Сергей, сын директора Центрального универмага — того самого, на площади Дзержинского, — был худым, вертлявым, с быстрыми глазами и еще более быстрыми руками. Он не умел сидеть спокойно, постоянно что-то теребил, крутил в пальцах зажигалку или монетку, и говорил так, будто каждое слово стоило ему денег. Он привык к тому, что любую вещь — от импортного магнитофона до дефицитного мяса — можно достать, если знать нужных людей, а он знал всех нужных людей, потому что папин магазин был центром притяжения для тех, кто что-то распределял.

Константин, сын заместителя министра рыбного хозяйства, был полной противоположностью Сергею — медлительный, грузный, с вечно потным лицом и добродушной улыбкой, которая исчезала, как только он не получал желаемого. Тогда улыбка сменялась обидчивым поджатым ртом, и он начинал ныть тем противным, капризным голосом, который действовал на нервы даже его друзьям. Но терпели, потому что у Кости была машина — новенькая «Волга» с кондиционером, которую отец выписал из ГДР по спецзаказу.

Они приезжали в Боровое на двух черных «Волгах», груженных ящиками с коньяком «КВВК» и армянским коньяком «Ахтамар», коробками с болгарскими сигаретами «Опал» и финскими сервелатами, банками черной икры, которую брали прямо с Астраханского рыбозавода через Костиного отца. По вечерам они включали магнитофон «Романтик» на полную громкость и слушали западные записи — «Бони М», «АББА», «Смоки», — которые Сергей привозил на бобинах из-за границы. Соседи морщились, но молчали. Кто ж посмеет сделать замечание сыну замминистра?

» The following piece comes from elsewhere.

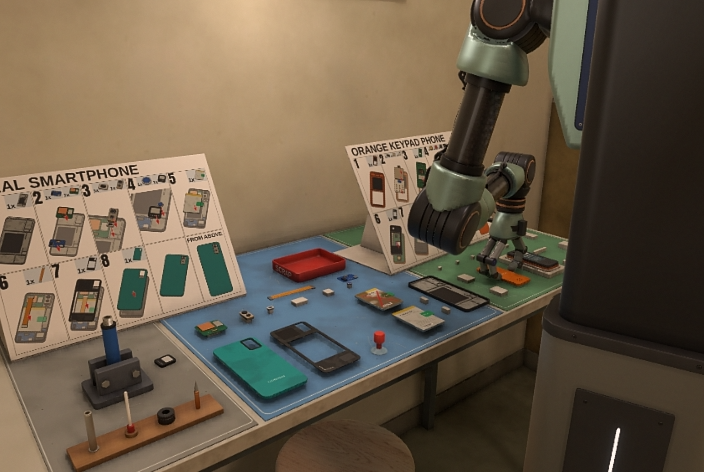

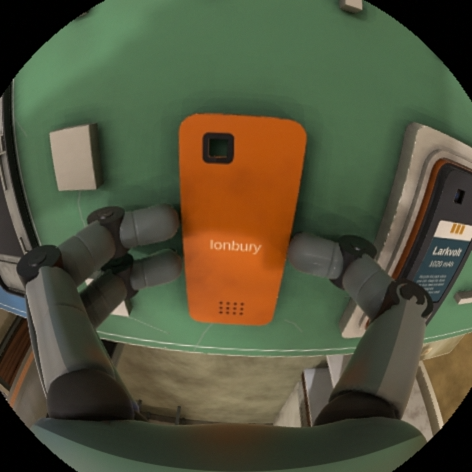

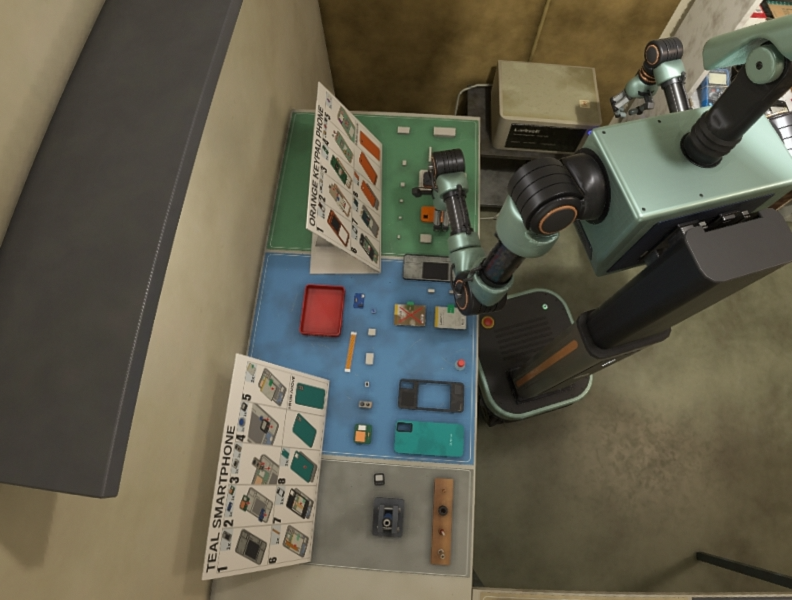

Для них весь поселок — лес, озеро, тихие улочки, старухи с огородами, — был не более чем декорацией, фоном для их отдыха. Они смотрели на местных жителей с той брезгливой снисходительностью, с какой смотрят на мебель в дешевой гостинице: временно, неудобно, но терпимо. Они не знали и не хотели знать, что у этих людей есть имена, истории, боль, радость, прошлое. Для них существовали только «дачники» и «местные», и разница между этими двумя категориями была такой же огромной, как между человеком и его тенью.

Десятого августа жара достигла своего пика. Термометр, висевший на веранде у Матрены Степановны в тени, показывал тридцать шесть градусов. Воздух стал таким плотным, что, казалось, его можно было резать ножом. Даже птицы замолчали, попрятавшись в листве. Катя сказала бабушке, что пойдет на озеро — искупаться, освежиться. Озеро Лесное, до которого было полчаса ходу по тропинке через сосновый бор, всегда славилось чистой холодной водой, и в такую жару там наверняка никого не было.

— Бабушка, я ненадолго, — сказала Катя, целуя Матрену в щеку. — Ты пироги не ставь, я вареников хочу, с вишней.

— Хорошо, внученька, — ответила Матрена, вытирая руки о фартук. — Только не купайся одна глубоко, смотри.

Катя засмеялась тем легким, колокольчиковым смехом, который так любила бабушка.

— Я умею плавать, ты же знаешь.

Она вышла за калитку — в светлом ситцевом платье,
А что было потом? 

Катя ушла по тропинке так легко, будто сама жара расступалась перед ней, и Матрена Степановна ещё долго стояла у калитки, не возвращаясь в дом, просто слушая, как постепенно затихают её шаги в сосновой тишине, где даже воздух казался настороженным, как перед грозой, которая уже собралась где-то за горизонтом, но ещё не решила, когда именно обрушиться.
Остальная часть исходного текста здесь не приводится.